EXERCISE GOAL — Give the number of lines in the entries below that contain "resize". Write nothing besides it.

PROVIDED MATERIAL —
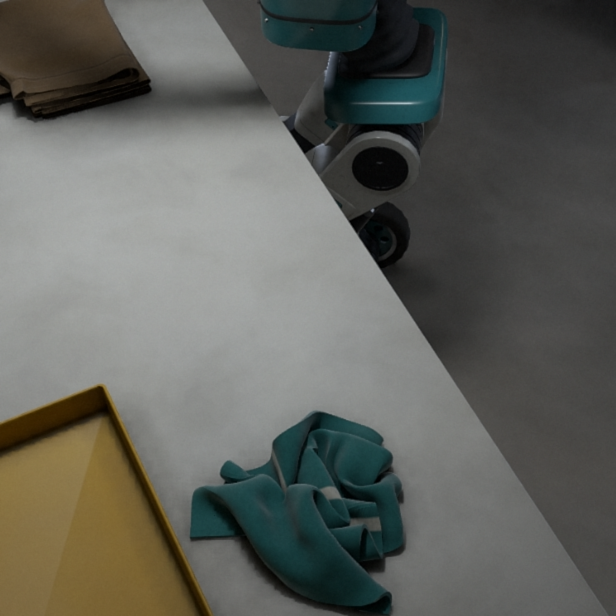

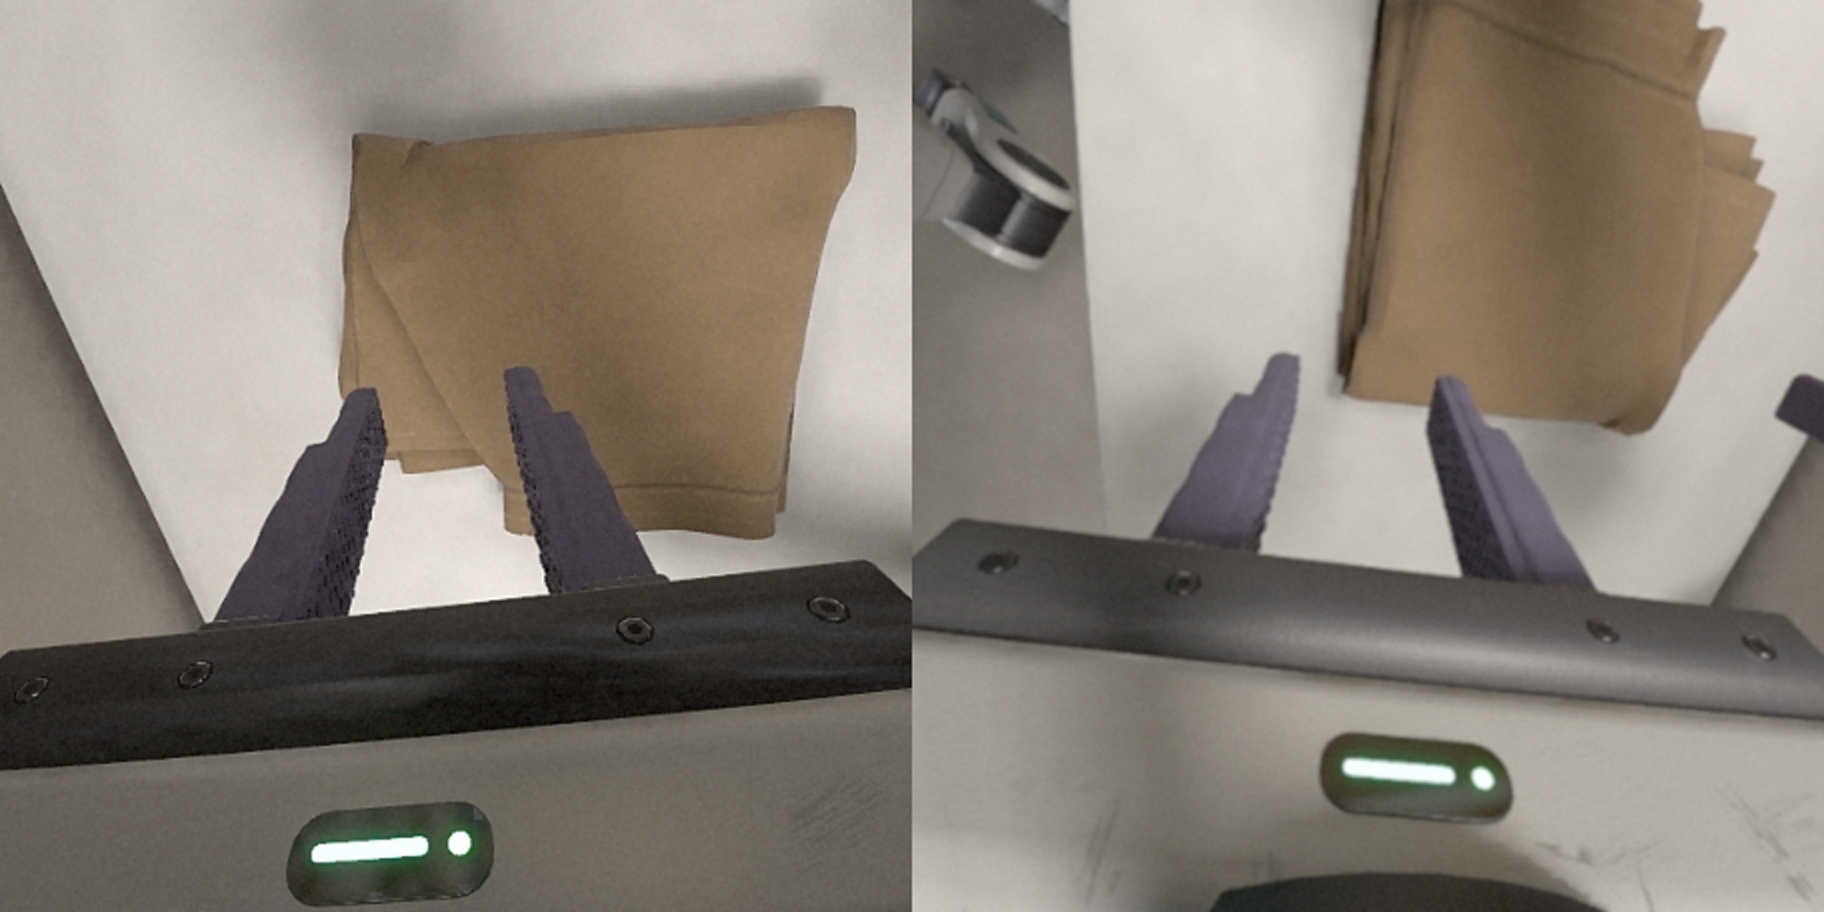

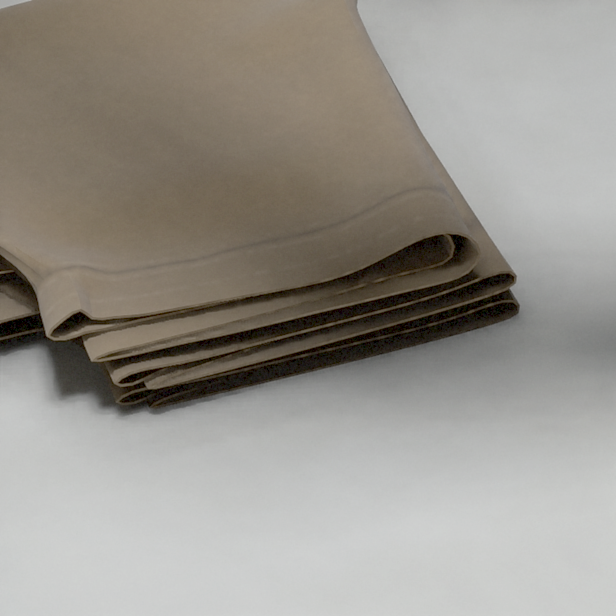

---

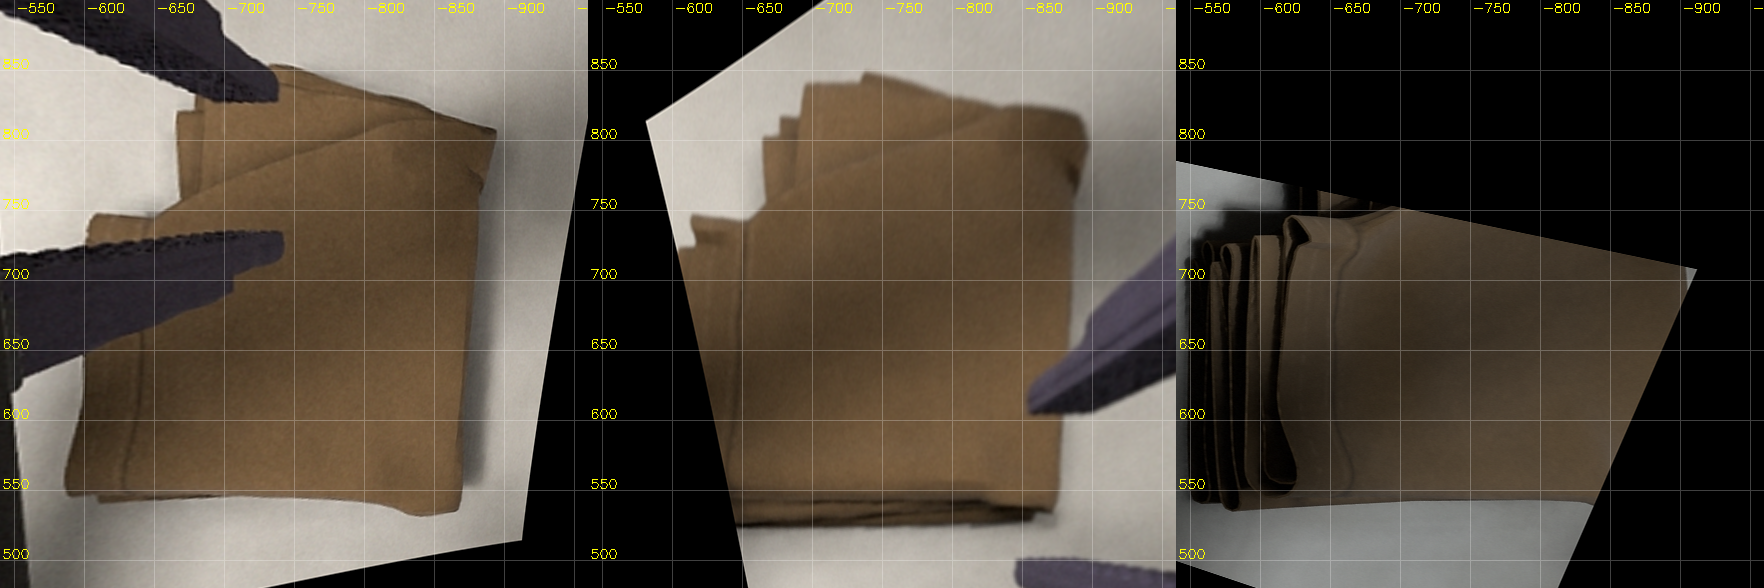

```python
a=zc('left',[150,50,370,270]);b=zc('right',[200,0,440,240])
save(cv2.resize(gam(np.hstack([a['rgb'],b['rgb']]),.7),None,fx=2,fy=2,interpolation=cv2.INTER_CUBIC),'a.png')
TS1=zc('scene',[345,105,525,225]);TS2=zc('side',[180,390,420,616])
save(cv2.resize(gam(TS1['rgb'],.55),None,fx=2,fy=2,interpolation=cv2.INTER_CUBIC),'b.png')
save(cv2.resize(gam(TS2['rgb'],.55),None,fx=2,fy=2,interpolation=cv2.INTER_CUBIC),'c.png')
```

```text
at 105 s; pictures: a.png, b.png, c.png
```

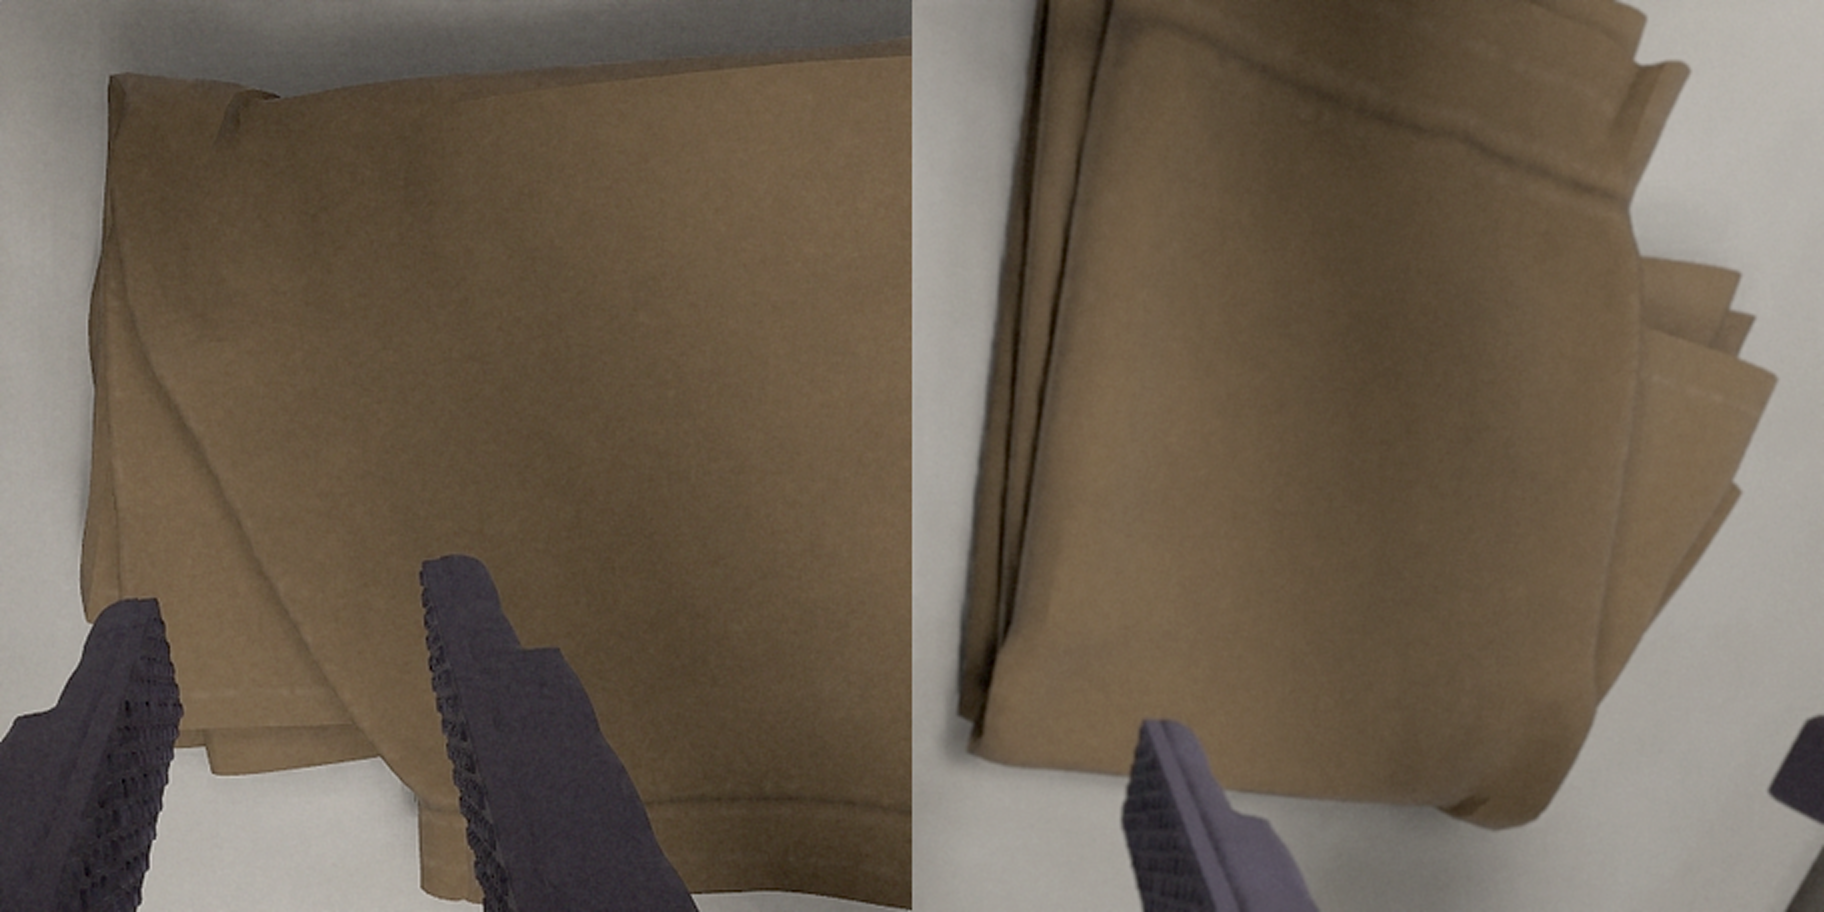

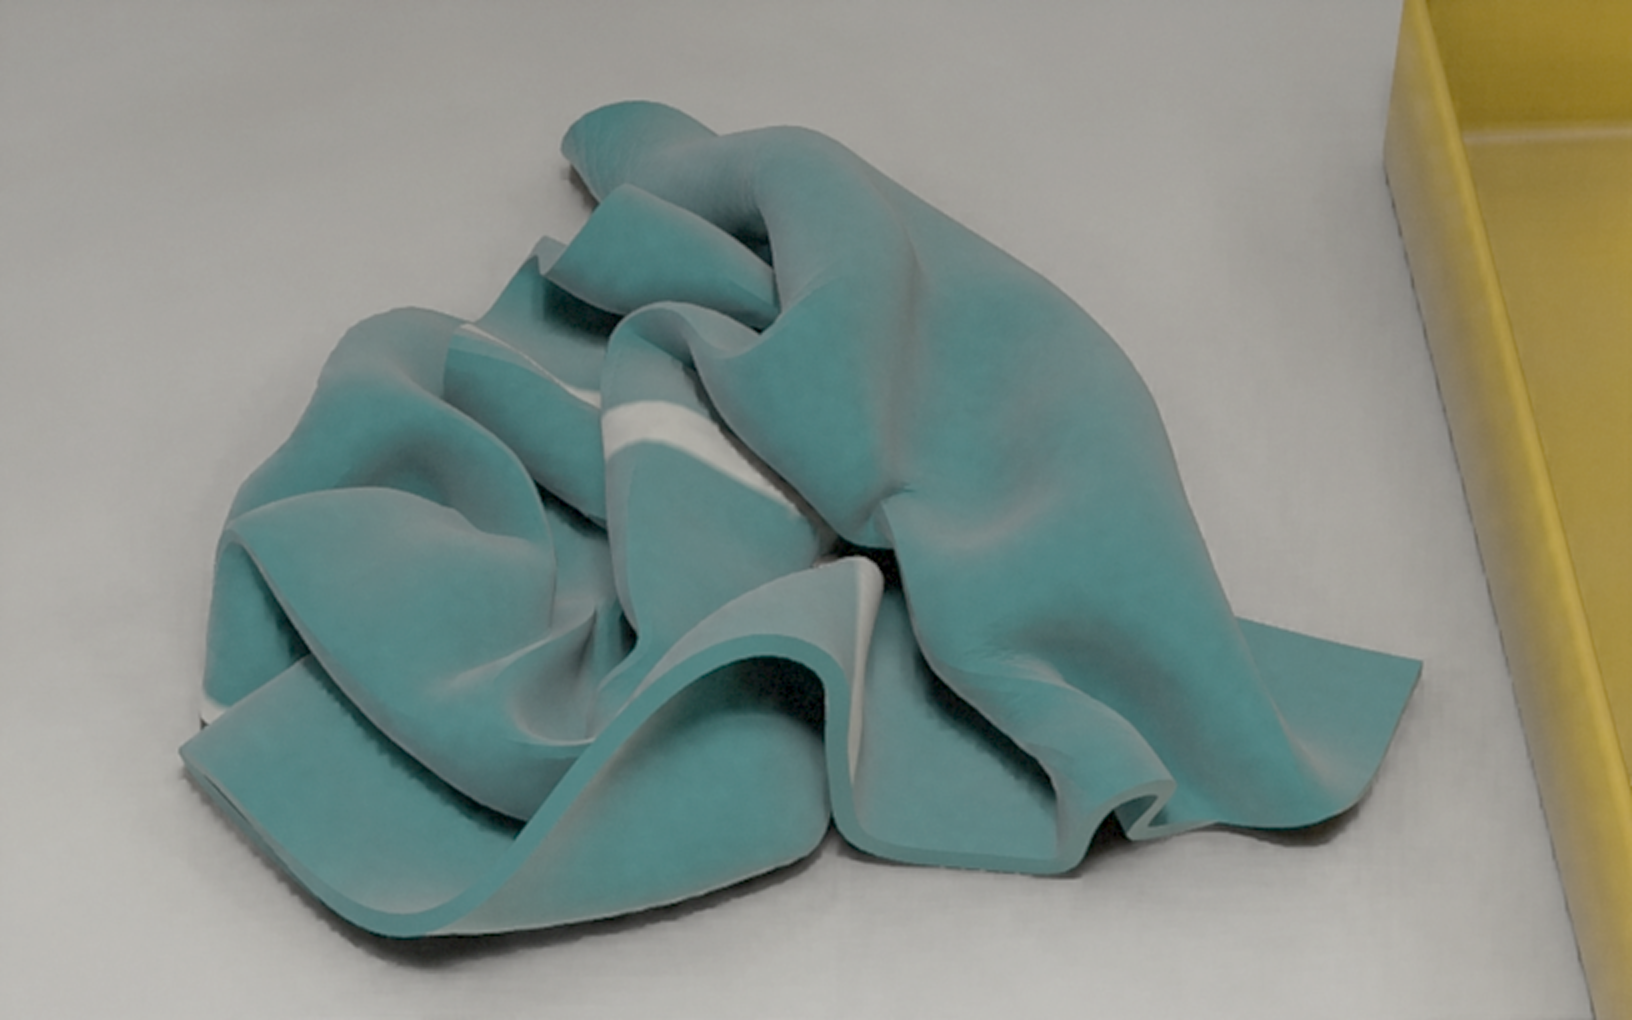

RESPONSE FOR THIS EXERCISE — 3